Review: “Three Parts Dead” by Max Gladstone

Title: “Three Parts Dead”

Author: Max Gladstone

Genre: Urban Fantasy, Fantasy, Paranormal

Publication Date: October 2, 2012 (Tor/Macmillan – North America)

Source: Publisher provided finished copy/NetGalley review copy

Summary: A god has died, and it’s up to Tara, first-year associate in the international necromantic firm of Kelethres, Albrecht, and Ao, to bring Him back to life before His city falls apart.

Her client is Kos, recently deceased fire god of the city of Alt Coulumb. Without Him, the metropolis’s steam generators will shut down, its trains will cease running, and its four million citizens will riot.

Tara’s job: resurrect Kos before chaos sets in. Her only help: Abelard, a chain-smoking priest of the dead god, who’s having an understandable crisis of faith.

When Tara and Abelard discover that Kos was murdered, they have to make a case in Alt Coulumb’s courts—and their quest for the truth endangers their partnership, their lives, and Alt Coulumb’s slim hope of survival.

☆: 4.5/5 stars – absolutely gorgeous, brutal – more is needed. NOW.

Review: Definitely one of the most original novels I’ve read in the last five years, “Three Parts Dead” is part police-procedural, part urban fantasy, part sci-fi, and part murder mystery. Oh, and it’s ALL fun. By combining elements one wouldn’t likely think would fit together, this is a beautiful, wonderful novel that I can only hope is not a standalone (really, I want more, and now) and hopefully a start to a new series. If you’re bored with urban fantasy or plain ol’ fantasy, this is so definitely the book for you.

When I say this book is a breath of fresh air, I really mean it. Gladstone is ridiculously talented, and it’s hard to believe that this is his debut. We start off with action from page one, and this book barrels through at a brutal pace (yet allows enough time for the reader to absorb all of the teeny tiny details he’s put into everything) up until the very last page. The worldbuilding is incredible, as is the pantheon that Gladstone creates, along with introducing the concept that gods are just higher beings, but not necessarily the highest OF beings when compared to humans (or Craftsmen). The characters do move and grow even with the fast pace of this book, and they do get their own character arcs, much to my satisfaction.

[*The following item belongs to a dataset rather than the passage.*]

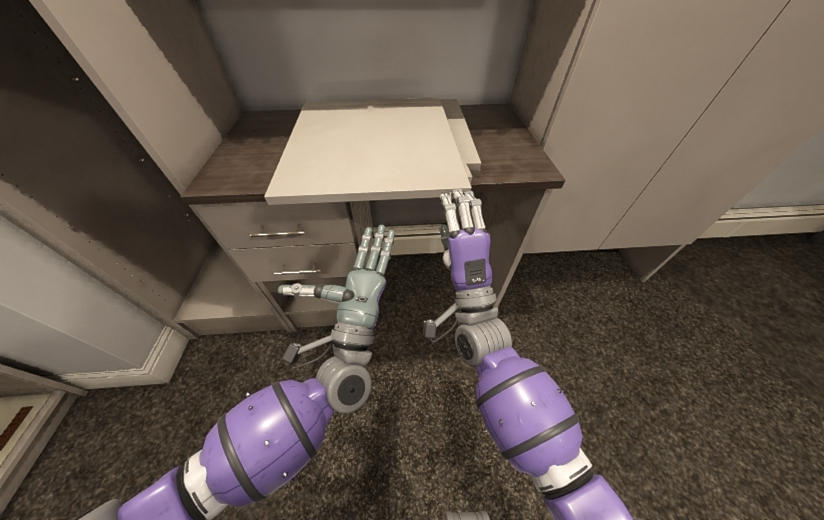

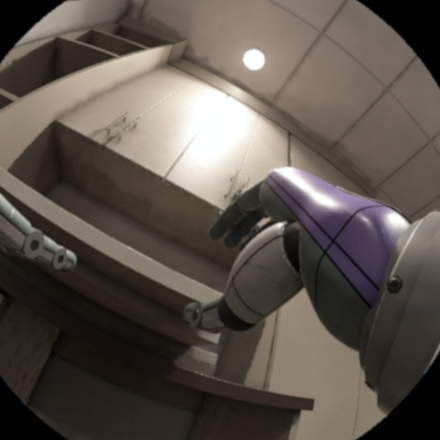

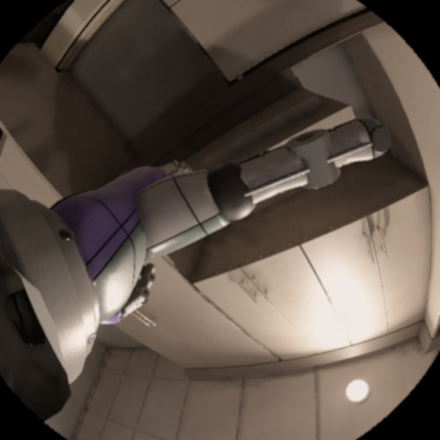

Basically, Gladstone was able to master both having a plot-driven and character driven book at the same time. And I find that incredible.

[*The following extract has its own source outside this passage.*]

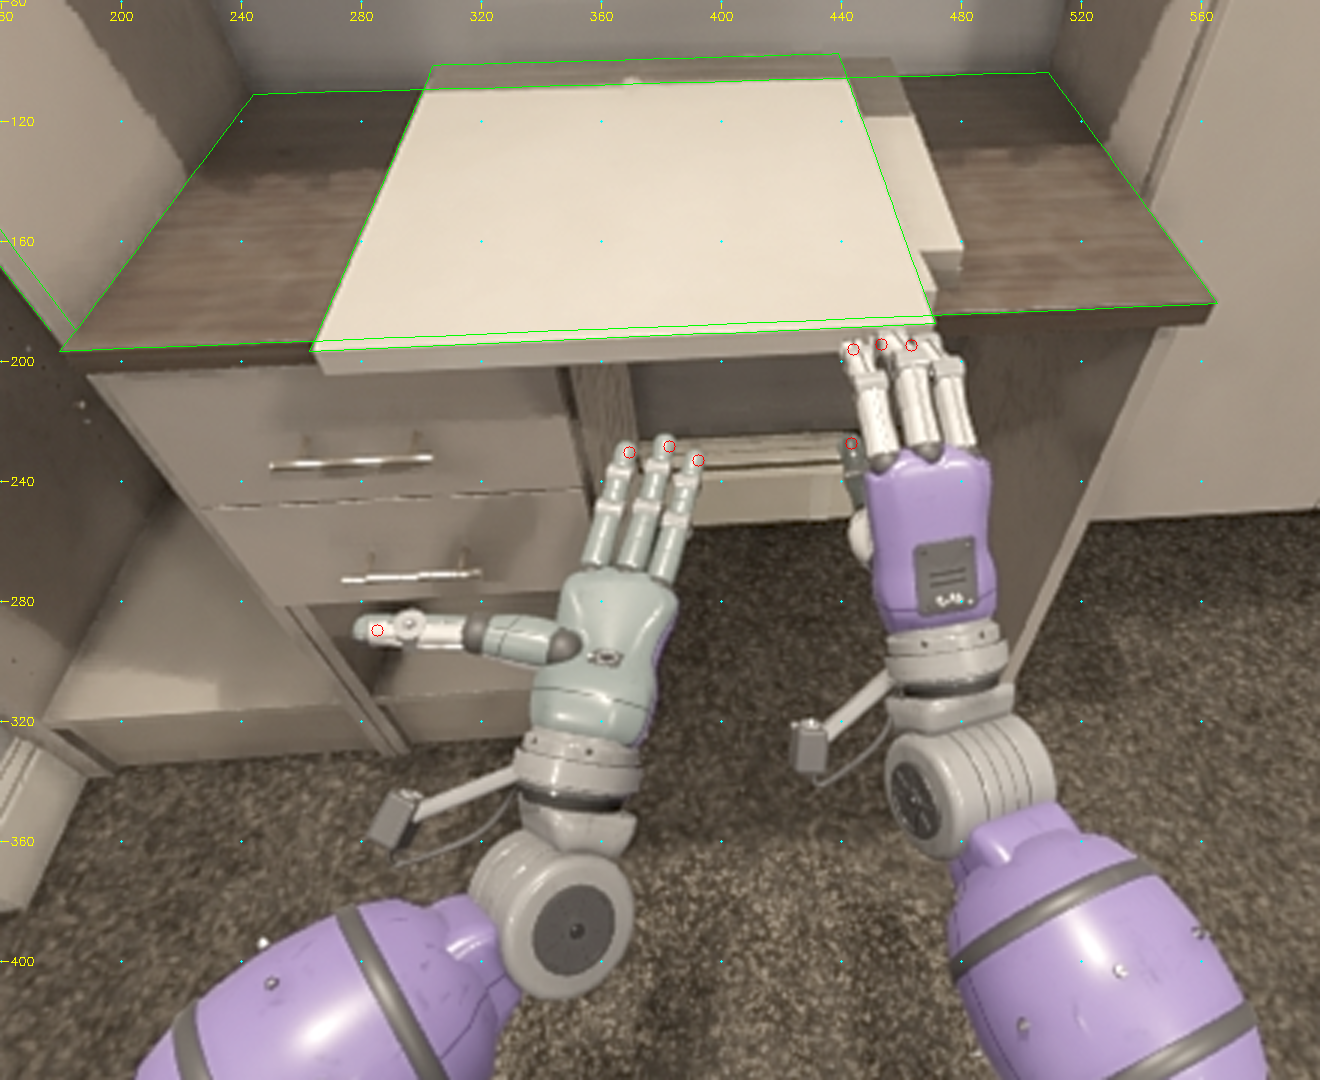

Worldbuilding: Pantheons. Cities all over the place on a world that just might be ours (it feels like Gladstone is kind of teasing us with that near the end of the story), or an alternate version of ours. Wars where Gods die like men. The Craftsmen, which are in between gods and men, but become what they use in their Craft. The land he built in Alt Coulumb reminded me quite a bit of China Mieville’s “The City and the City” in terms of topography – there are pieces of everywhere that clash – the red light district next to Kos Everburning’s Church, and so forth, but they also melt together. We get to go all over this city, as well as beyond the sea to places like Iskari, which is a little more vaguely defined, and I kind of wanted a little more detail on them. I’m hoping more information about the other cities in the New World (aka, the world with more Craftsmen and regular men than Gods) in the next book, if it is coming.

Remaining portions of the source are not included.